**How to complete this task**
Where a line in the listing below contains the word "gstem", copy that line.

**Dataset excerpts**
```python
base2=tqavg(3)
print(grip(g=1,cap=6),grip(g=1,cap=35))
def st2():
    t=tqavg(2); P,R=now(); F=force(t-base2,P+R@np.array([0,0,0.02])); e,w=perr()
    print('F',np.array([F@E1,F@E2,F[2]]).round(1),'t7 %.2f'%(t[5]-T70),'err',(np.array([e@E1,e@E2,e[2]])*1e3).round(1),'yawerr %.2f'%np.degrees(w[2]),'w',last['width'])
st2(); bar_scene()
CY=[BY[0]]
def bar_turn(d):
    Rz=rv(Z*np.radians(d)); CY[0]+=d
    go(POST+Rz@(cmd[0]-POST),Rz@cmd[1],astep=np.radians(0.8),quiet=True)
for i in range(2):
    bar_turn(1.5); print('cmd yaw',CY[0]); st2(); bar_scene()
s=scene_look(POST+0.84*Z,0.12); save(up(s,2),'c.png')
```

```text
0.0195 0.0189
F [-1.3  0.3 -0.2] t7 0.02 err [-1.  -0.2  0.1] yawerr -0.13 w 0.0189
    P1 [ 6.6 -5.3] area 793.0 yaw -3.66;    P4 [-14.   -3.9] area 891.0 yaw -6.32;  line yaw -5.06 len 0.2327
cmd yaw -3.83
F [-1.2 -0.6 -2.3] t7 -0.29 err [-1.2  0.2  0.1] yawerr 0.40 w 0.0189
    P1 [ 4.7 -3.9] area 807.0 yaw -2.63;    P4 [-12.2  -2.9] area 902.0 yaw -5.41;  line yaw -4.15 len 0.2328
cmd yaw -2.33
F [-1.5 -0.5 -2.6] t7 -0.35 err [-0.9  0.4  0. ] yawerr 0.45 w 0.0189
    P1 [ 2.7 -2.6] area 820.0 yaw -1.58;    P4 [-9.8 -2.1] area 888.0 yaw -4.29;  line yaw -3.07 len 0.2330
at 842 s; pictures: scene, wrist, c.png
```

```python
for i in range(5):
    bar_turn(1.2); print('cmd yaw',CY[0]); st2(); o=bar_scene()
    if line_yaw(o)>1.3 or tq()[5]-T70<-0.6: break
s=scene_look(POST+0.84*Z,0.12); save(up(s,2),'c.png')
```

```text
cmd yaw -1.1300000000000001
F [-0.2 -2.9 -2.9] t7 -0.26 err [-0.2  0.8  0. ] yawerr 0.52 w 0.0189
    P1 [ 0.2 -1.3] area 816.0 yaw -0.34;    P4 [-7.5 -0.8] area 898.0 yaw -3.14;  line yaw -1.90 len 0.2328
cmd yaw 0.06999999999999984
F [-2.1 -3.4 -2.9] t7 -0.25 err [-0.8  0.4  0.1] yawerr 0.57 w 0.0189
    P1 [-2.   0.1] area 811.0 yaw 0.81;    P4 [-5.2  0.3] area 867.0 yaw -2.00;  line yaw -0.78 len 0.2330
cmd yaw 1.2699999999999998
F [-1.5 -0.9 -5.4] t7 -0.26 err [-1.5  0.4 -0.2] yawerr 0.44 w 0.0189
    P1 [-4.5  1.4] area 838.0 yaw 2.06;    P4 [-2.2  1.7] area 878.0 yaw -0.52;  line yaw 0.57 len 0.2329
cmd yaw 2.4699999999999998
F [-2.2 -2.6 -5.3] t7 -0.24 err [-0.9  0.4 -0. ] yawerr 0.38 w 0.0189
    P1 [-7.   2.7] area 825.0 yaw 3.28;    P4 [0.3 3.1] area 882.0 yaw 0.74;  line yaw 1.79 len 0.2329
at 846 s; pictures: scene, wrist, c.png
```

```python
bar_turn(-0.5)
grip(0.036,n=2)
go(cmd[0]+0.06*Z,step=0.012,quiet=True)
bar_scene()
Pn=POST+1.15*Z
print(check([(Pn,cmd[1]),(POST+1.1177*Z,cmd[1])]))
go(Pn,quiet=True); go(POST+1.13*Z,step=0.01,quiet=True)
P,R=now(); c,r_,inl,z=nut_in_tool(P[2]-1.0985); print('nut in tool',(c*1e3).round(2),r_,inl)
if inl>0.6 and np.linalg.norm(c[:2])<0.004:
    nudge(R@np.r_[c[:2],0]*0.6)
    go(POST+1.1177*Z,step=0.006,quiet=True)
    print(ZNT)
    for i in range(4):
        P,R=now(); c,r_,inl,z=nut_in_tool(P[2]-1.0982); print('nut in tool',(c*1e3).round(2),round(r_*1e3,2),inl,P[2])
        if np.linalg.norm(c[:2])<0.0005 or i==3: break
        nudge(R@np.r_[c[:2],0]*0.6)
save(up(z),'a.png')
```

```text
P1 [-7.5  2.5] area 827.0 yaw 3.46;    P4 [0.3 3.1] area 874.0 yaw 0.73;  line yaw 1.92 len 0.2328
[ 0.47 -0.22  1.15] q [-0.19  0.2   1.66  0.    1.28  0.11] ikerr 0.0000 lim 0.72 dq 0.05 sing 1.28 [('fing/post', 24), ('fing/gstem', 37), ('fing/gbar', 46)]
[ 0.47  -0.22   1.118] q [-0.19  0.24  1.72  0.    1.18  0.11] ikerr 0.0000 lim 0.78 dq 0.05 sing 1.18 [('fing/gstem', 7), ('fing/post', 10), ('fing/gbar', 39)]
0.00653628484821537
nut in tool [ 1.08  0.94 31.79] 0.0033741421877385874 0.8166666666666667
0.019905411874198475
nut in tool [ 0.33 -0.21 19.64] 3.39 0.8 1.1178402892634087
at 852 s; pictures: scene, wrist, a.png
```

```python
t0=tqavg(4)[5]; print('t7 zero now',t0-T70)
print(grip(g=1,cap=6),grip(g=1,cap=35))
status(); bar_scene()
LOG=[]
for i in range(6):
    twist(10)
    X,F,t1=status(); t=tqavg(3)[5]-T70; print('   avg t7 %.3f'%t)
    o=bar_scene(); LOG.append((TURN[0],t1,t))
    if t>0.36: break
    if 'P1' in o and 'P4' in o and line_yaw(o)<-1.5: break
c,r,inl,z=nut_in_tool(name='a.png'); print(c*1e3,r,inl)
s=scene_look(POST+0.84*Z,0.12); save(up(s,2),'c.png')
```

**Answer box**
[ 0.47 -0.22  1.15] q [-0.19  0.2   1.66  0.    1.28  0.11] ikerr 0.0000 lim 0.72 dq 0.05 sing 1.28 [('fing/post', 24), ('fing/gstem', 37), ('fing/gbar', 46)]
[ 0.47  -0.22   1.118] q [-0.19  0.24  1.72  0.    1.18  0.11] ikerr 0.0000 lim 0.78 dq 0.05 sing 1.18 [('fing/gstem', 7), ('fing/post', 10), ('fing/gbar', 39)]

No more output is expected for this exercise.